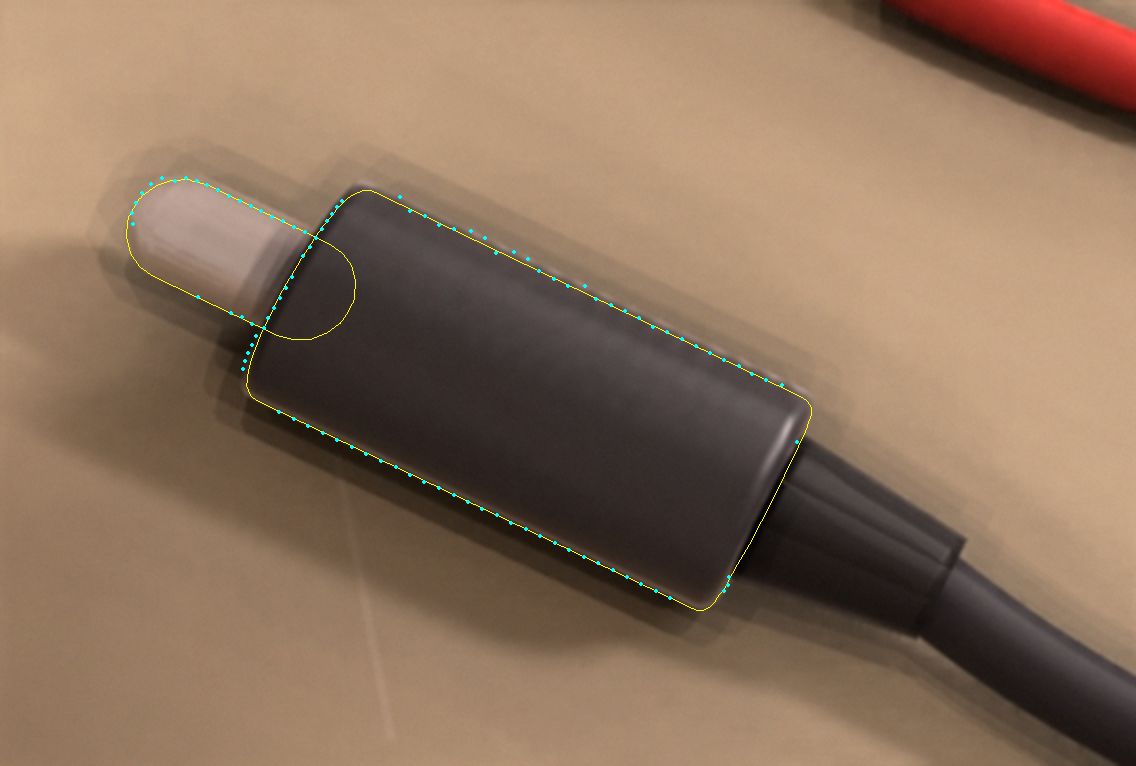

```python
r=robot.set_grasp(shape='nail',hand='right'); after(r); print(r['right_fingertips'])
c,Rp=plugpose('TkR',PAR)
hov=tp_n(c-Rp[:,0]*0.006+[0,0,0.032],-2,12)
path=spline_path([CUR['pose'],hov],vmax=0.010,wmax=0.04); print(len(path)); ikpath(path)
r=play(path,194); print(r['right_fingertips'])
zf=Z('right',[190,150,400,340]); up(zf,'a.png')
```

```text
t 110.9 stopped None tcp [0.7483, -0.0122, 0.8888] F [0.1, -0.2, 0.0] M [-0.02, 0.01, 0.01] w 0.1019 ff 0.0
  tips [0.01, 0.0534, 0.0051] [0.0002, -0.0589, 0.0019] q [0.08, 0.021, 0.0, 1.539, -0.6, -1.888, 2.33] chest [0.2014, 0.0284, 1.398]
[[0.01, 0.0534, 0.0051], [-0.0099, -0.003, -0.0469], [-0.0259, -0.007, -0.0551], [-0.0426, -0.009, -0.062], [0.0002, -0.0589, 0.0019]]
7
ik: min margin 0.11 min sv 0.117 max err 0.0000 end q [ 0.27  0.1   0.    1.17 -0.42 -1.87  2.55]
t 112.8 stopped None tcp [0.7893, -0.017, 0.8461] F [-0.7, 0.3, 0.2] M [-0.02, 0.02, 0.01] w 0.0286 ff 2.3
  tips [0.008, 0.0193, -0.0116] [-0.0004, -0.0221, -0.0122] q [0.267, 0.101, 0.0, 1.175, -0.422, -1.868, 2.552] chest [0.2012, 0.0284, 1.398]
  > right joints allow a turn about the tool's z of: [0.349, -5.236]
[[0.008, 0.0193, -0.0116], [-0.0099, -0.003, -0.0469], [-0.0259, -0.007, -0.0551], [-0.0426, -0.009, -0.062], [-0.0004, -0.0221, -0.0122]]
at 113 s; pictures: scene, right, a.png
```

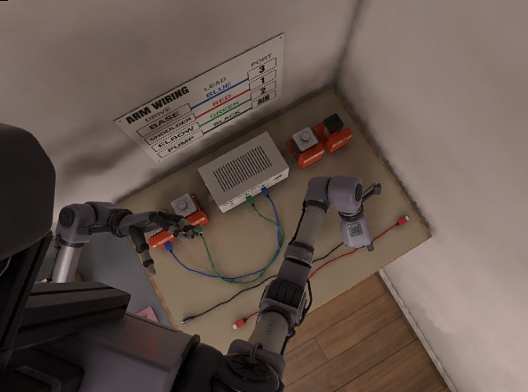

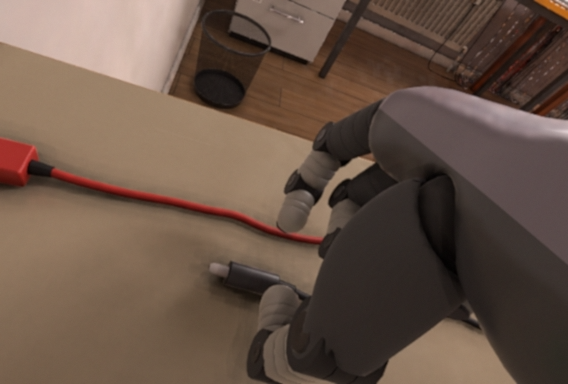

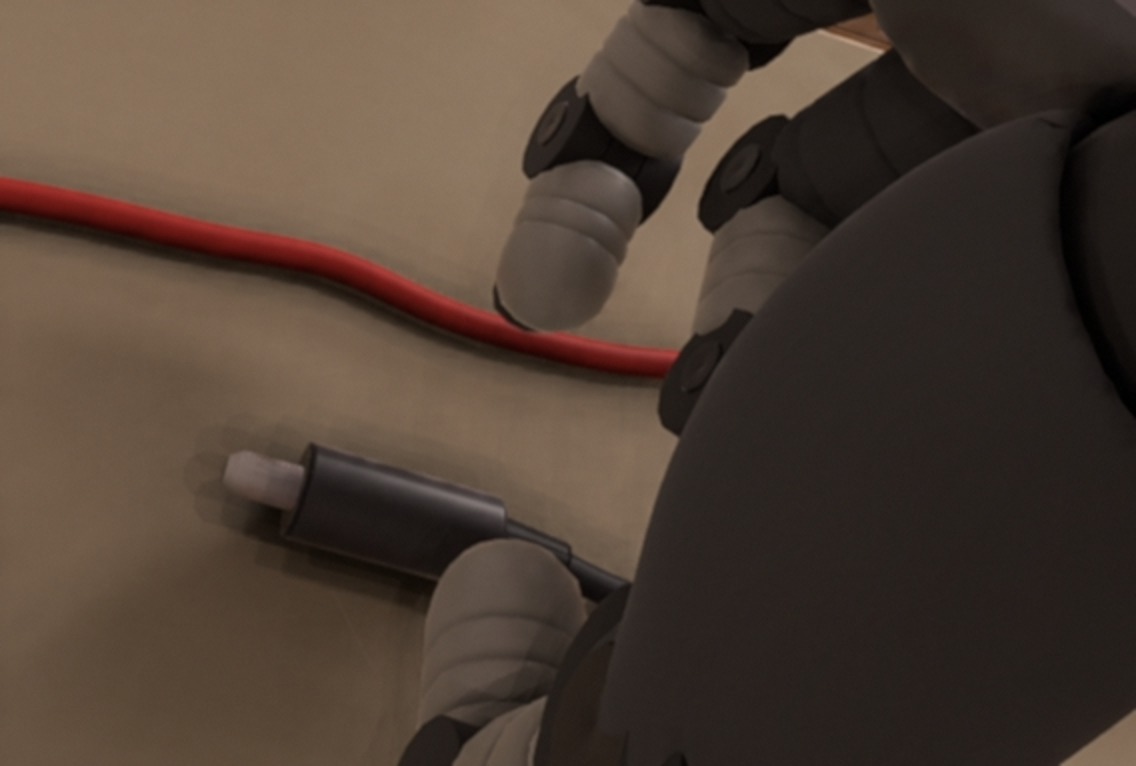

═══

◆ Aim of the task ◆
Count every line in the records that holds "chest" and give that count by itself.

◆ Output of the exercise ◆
2